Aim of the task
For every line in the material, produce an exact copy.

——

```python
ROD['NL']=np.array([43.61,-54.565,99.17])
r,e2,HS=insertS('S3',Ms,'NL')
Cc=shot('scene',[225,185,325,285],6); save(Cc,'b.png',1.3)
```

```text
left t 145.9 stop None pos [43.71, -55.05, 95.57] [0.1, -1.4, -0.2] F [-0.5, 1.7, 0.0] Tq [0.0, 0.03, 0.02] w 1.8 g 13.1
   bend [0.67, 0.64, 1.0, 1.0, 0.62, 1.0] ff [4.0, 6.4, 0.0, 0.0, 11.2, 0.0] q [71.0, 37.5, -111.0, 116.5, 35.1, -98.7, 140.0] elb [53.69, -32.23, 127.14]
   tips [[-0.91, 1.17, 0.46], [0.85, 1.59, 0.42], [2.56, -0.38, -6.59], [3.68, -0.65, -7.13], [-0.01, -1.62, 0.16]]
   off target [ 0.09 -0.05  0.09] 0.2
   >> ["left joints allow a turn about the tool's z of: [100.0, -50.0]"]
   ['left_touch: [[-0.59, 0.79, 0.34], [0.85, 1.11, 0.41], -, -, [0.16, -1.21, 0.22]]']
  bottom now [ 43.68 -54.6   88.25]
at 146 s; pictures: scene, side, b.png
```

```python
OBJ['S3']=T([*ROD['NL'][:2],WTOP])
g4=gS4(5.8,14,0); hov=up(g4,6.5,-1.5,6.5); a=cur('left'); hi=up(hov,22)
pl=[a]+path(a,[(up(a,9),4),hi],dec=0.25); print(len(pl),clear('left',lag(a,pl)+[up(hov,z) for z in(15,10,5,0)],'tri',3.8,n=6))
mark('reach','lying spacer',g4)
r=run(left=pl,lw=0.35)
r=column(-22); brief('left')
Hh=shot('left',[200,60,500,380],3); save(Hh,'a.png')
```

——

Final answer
```python
ROD['NL']=np.array([43.61,-54.565,99.17])
r,e2,HS=insertS('S3',Ms,'NL')
Cc=shot('scene',[225,185,325,285],6); save(Cc,'b.png',1.3)
```

```text
left t 145.9 stop None pos [43.71, -55.05, 95.57] [0.1, -1.4, -0.2] F [-0.5, 1.7, 0.0] Tq [0.0, 0.03, 0.02] w 1.8 g 13.1
   bend [0.67, 0.64, 1.0, 1.0, 0.62, 1.0] ff [4.0, 6.4, 0.0, 0.0, 11.2, 0.0] q [71.0, 37.5, -111.0, 116.5, 35.1, -98.7, 140.0] elb [53.69, -32.23, 127.14]
   tips [[-0.91, 1.17, 0.46], [0.85, 1.59, 0.42], [2.56, -0.38, -6.59], [3.68, -0.65, -7.13], [-0.01, -1.62, 0.16]]
   off target [ 0.09 -0.05  0.09] 0.2
   >> ["left joints allow a turn about the tool's z of: [100.0, -50.0]"]
   ['left_touch: [[-0.59, 0.79, 0.34], [0.85, 1.11, 0.41], -, -, [0.16, -1.21, 0.22]]']
  bottom now [ 43.68 -54.6   88.25]
at 146 s; pictures: scene, side, b.png
```

```python
OBJ['S3']=T([*ROD['NL'][:2],WTOP])
g4=gS4(5.8,14,0); hov=up(g4,6.5,-1.5,6.5); a=cur('left'); hi=up(hov,22)
pl=[a]+path(a,[(up(a,9),4),hi],dec=0.25); print(len(pl),clear('left',lag(a,pl)+[up(hov,z) for z in(15,10,5,0)],'tri',3.8,n=6))
mark('reach','lying spacer',g4)
r=run(left=pl,lw=0.35)
r=column(-22); brief('left')
Hh=shot('left',[200,60,500,380],3); save(Hh,'a.png')
```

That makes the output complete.